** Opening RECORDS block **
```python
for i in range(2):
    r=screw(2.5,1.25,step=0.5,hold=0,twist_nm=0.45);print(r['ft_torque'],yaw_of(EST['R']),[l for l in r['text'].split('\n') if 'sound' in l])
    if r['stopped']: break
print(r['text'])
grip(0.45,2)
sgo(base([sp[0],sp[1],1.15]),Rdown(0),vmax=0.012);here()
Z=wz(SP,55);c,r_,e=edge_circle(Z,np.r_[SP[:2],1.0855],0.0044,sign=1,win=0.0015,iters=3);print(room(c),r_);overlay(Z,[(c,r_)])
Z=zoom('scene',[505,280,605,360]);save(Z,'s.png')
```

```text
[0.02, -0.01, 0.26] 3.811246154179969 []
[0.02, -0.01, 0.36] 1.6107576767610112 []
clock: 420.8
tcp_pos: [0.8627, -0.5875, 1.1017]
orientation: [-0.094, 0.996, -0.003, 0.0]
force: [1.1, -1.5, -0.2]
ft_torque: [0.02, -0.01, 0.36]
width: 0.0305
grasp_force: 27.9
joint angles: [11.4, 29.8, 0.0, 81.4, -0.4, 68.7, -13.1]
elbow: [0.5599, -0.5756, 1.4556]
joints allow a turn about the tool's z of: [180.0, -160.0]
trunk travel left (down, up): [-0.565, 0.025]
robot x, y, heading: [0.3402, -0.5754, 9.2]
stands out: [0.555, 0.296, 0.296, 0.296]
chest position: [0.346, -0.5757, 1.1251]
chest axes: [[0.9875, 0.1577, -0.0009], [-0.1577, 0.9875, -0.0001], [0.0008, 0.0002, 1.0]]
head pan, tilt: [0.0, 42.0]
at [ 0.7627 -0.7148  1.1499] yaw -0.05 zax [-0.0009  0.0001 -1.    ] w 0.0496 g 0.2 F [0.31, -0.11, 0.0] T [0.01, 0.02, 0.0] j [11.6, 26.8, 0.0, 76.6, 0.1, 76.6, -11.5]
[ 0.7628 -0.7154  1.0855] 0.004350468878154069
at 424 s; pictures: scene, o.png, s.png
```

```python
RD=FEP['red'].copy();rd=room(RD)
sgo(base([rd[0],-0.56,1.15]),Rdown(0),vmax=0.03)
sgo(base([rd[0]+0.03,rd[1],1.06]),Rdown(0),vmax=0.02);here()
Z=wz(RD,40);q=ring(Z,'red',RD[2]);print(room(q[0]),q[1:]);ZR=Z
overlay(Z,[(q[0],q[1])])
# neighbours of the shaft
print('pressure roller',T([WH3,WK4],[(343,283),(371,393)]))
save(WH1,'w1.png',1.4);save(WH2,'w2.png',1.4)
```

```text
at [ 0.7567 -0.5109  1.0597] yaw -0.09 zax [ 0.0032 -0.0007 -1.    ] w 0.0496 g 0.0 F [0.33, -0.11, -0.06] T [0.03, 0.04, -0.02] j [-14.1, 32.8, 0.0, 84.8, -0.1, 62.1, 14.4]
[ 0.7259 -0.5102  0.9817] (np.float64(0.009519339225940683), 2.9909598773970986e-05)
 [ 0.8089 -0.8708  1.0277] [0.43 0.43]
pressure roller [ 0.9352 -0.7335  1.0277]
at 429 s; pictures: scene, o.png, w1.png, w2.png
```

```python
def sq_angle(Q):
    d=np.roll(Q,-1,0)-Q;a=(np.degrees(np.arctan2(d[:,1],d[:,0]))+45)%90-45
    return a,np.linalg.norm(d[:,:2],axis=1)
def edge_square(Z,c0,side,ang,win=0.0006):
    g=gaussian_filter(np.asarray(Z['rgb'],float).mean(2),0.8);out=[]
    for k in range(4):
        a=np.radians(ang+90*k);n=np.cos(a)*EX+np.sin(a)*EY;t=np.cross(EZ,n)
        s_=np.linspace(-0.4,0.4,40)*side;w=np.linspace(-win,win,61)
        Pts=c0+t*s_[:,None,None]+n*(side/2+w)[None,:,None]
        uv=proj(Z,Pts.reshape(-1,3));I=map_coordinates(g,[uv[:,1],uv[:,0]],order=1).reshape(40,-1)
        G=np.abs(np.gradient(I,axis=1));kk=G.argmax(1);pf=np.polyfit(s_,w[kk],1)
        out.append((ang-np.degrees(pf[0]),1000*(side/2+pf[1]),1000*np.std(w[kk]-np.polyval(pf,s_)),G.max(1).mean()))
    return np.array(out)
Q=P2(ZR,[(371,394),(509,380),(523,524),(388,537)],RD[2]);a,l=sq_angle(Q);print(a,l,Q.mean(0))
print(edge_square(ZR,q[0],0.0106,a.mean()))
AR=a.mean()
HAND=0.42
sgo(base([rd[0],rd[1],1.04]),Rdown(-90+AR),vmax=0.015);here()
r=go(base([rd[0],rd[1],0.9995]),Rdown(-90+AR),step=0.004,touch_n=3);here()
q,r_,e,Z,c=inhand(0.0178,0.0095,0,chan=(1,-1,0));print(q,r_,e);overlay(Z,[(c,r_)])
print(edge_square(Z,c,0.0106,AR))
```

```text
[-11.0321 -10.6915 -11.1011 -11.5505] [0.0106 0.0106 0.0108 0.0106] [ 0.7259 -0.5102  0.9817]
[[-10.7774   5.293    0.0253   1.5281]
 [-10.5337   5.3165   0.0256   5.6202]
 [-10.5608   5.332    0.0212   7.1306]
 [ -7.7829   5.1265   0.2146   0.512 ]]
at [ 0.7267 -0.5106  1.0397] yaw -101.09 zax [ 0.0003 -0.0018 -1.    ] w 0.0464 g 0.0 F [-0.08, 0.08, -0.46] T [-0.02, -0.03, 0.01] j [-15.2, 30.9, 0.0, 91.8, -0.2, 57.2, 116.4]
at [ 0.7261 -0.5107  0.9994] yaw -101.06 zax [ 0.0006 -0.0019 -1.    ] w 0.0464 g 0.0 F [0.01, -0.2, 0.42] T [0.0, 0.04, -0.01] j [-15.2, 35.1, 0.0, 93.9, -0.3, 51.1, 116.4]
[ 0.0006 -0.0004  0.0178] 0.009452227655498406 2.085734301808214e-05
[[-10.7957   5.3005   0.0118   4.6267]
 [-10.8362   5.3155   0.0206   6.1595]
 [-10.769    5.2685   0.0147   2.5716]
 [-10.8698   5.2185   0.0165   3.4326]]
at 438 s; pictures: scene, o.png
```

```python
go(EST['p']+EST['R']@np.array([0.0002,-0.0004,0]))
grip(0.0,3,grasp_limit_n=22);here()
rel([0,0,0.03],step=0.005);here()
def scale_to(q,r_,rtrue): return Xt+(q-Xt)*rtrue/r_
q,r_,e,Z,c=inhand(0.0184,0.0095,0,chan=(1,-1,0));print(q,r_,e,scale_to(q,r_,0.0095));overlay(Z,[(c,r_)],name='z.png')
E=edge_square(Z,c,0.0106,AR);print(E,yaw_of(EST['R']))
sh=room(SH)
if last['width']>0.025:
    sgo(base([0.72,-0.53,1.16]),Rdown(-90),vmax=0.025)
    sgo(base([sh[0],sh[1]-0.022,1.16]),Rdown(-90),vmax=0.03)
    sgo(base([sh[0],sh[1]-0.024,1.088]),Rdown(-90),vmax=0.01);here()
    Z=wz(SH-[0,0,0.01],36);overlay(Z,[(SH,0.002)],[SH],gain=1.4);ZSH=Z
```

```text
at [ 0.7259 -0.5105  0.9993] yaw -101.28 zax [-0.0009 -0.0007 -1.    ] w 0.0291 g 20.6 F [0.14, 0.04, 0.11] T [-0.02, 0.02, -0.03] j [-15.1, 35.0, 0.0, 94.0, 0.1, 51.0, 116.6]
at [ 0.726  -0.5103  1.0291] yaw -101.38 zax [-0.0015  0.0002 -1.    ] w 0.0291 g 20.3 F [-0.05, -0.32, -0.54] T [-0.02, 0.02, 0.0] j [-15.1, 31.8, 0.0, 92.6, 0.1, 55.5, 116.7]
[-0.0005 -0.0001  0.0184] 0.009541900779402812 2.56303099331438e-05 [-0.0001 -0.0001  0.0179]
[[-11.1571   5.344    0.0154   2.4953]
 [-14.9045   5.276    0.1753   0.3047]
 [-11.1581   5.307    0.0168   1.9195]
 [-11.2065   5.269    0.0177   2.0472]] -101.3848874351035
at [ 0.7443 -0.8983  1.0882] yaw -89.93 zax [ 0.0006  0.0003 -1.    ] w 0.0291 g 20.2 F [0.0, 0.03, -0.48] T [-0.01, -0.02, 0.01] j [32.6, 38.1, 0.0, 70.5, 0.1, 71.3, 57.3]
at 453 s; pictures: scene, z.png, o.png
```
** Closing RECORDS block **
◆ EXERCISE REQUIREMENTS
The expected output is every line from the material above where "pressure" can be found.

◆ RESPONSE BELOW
print('pressure roller',T([WH3,WK4],[(343,283),(371,393)]))
pressure roller [ 0.9352 -0.7335  1.0277]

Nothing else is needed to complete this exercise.